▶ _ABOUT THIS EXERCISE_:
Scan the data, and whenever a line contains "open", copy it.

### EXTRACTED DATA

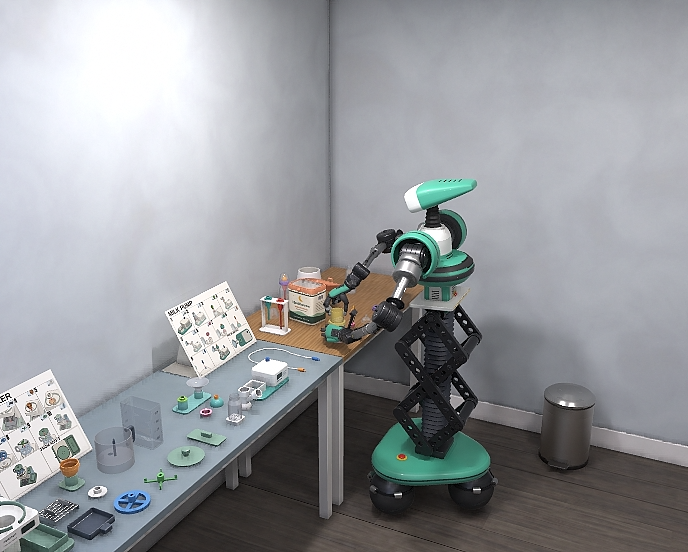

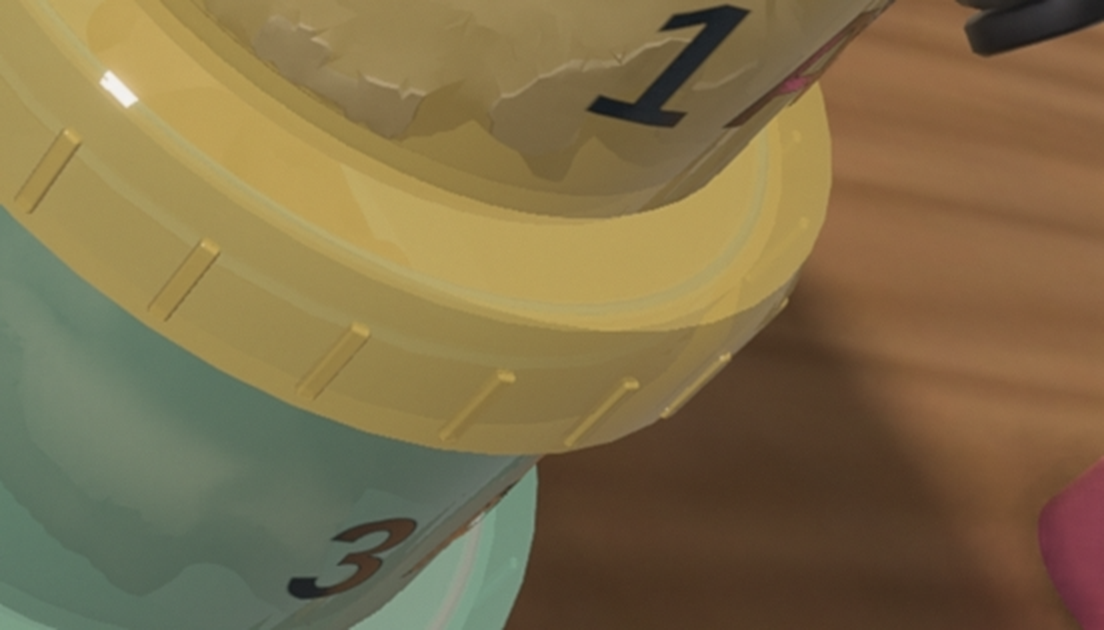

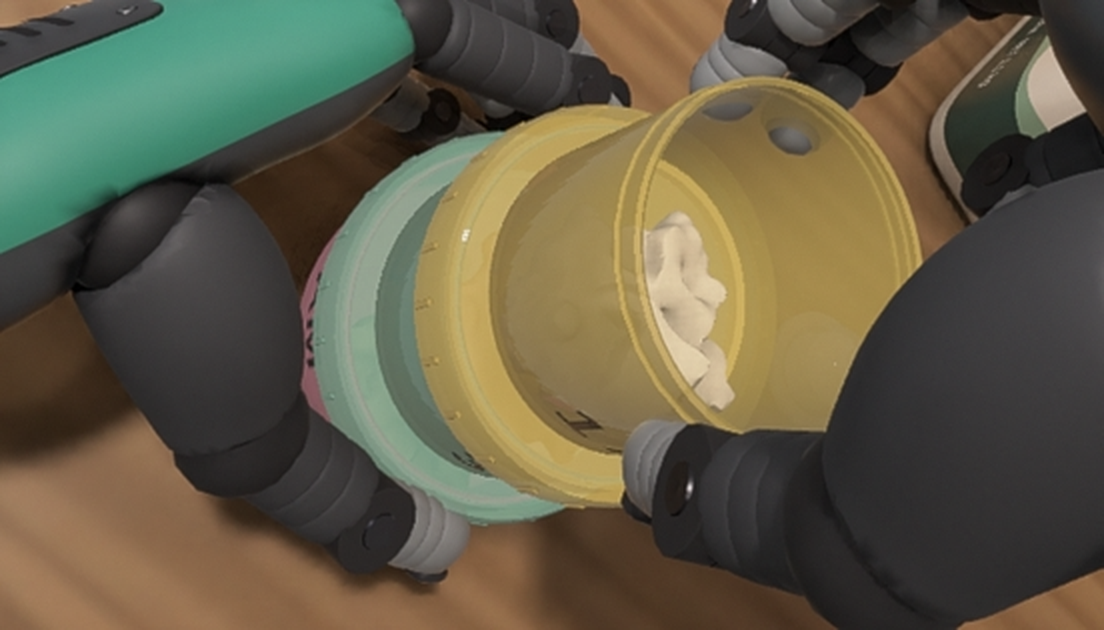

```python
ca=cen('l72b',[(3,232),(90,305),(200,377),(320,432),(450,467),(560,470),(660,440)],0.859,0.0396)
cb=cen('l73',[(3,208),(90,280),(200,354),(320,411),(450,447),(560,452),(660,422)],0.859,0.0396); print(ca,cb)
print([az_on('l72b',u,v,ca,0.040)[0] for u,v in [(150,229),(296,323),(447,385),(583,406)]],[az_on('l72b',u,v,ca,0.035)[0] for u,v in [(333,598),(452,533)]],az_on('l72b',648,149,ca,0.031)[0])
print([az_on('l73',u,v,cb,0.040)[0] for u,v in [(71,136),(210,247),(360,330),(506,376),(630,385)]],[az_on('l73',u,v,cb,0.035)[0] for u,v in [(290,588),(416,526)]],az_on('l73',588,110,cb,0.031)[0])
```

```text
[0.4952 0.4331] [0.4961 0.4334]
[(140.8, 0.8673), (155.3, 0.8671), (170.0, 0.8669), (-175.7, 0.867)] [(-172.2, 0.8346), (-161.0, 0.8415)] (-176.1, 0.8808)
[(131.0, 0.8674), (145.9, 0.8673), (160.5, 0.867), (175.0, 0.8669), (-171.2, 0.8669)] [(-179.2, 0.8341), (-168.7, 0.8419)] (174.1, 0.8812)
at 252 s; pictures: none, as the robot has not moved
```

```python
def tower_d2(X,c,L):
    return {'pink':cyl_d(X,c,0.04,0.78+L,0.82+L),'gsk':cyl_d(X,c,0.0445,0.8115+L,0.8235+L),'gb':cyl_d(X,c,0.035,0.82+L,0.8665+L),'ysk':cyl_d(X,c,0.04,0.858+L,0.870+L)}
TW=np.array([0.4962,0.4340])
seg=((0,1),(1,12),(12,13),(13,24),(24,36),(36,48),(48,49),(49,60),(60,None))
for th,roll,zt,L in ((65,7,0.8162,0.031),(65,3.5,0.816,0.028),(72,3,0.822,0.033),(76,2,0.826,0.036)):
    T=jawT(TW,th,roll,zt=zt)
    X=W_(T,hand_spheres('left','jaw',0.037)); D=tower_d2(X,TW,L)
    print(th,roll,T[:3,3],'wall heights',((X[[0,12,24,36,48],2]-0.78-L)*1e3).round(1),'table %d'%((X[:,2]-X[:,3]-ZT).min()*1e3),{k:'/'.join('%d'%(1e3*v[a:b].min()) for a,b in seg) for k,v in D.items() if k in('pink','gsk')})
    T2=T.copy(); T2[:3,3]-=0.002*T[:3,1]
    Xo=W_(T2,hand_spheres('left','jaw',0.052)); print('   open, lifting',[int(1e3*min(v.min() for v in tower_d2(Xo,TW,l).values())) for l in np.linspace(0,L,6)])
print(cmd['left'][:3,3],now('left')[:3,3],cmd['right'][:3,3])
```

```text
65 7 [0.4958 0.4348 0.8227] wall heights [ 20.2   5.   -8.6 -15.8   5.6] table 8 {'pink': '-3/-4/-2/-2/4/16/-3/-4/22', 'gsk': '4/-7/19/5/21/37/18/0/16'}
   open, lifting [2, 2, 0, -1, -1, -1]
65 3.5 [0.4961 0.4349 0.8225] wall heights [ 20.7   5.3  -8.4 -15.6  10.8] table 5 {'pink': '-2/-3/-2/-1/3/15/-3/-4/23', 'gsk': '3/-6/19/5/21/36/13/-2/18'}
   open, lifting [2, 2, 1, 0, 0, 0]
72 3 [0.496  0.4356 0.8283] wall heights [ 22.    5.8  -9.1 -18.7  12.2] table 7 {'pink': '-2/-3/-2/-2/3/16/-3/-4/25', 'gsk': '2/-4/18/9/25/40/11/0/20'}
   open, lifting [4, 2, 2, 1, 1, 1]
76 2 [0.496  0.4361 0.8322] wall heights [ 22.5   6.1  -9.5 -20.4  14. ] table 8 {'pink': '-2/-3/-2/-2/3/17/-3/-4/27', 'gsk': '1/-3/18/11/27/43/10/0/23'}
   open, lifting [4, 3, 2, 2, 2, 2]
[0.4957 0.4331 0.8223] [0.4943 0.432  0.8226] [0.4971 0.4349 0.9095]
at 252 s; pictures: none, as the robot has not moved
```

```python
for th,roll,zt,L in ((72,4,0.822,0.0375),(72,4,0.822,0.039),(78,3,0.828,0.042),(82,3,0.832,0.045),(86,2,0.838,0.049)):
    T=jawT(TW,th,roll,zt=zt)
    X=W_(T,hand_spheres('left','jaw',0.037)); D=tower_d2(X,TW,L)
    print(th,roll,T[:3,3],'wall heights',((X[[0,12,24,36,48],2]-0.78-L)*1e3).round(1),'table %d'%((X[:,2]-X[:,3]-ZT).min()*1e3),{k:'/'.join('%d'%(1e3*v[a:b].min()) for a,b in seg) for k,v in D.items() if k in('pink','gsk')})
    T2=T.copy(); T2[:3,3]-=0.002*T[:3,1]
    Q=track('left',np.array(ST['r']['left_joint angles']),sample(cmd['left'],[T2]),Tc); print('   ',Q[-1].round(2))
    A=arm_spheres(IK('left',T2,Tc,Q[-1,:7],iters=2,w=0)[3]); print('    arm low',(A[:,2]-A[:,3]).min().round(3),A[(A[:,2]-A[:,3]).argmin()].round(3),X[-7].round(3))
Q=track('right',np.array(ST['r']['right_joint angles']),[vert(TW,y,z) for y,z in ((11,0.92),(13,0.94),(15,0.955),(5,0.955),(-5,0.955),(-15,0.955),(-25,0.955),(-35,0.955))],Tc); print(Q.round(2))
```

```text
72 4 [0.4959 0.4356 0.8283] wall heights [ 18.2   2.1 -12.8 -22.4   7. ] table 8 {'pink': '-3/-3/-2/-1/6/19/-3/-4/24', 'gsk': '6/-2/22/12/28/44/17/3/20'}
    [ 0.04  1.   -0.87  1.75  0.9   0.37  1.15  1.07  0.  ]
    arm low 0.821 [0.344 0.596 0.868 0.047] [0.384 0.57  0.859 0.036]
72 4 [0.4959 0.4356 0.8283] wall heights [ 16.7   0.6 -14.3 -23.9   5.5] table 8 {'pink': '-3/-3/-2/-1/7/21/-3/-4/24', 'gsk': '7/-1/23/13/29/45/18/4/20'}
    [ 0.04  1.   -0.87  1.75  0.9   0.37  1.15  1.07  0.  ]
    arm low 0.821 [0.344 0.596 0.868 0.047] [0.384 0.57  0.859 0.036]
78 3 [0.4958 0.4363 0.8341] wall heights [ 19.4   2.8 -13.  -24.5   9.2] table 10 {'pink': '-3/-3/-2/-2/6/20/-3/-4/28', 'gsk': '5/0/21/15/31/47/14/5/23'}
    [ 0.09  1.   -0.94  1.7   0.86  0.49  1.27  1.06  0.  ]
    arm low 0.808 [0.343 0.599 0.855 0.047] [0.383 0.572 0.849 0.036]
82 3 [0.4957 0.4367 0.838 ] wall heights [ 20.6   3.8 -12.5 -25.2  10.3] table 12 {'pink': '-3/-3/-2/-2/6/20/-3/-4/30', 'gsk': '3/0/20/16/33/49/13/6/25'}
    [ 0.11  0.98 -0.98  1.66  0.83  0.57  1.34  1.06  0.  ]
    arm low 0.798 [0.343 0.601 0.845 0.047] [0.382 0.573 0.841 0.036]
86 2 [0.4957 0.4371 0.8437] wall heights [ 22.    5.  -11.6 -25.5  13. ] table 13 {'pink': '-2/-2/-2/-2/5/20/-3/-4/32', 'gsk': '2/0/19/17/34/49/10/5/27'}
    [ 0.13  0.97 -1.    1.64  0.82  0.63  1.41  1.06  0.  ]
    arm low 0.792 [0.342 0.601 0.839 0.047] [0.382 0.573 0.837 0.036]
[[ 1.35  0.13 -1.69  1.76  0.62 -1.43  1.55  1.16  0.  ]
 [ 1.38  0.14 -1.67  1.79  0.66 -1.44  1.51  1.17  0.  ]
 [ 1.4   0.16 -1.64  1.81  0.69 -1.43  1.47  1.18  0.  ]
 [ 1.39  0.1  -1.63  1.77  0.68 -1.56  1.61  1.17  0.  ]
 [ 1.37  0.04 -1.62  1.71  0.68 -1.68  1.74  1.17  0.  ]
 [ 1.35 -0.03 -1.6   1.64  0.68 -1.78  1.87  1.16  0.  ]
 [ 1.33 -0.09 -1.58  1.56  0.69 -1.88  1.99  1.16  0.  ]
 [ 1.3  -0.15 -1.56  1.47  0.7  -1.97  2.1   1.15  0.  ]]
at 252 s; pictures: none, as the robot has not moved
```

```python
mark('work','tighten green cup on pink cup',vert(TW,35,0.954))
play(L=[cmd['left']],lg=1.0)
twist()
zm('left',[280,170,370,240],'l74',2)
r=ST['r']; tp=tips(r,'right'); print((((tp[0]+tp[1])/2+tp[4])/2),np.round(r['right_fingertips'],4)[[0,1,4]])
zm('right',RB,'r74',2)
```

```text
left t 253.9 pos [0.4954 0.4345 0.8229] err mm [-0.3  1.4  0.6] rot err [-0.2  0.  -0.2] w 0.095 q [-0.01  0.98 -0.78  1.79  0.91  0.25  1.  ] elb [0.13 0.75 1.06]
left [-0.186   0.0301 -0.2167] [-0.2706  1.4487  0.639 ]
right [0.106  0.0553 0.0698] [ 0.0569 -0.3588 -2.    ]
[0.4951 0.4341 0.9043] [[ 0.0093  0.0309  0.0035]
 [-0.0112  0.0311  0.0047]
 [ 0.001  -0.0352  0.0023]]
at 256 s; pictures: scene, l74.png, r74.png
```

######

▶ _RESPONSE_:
    Xo=W_(T2,hand_spheres('left','jaw',0.052)); print('   open, lifting',[int(1e3*min(v.min() for v in tower_d2(Xo,TW,l).values())) for l in np.linspace(0,L,6)])
   open, lifting [2, 2, 0, -1, -1, -1]
   open, lifting [2, 2, 1, 0, 0, 0]
   open, lifting [4, 2, 2, 1, 1, 1]
   open, lifting [4, 3, 2, 2, 2, 2]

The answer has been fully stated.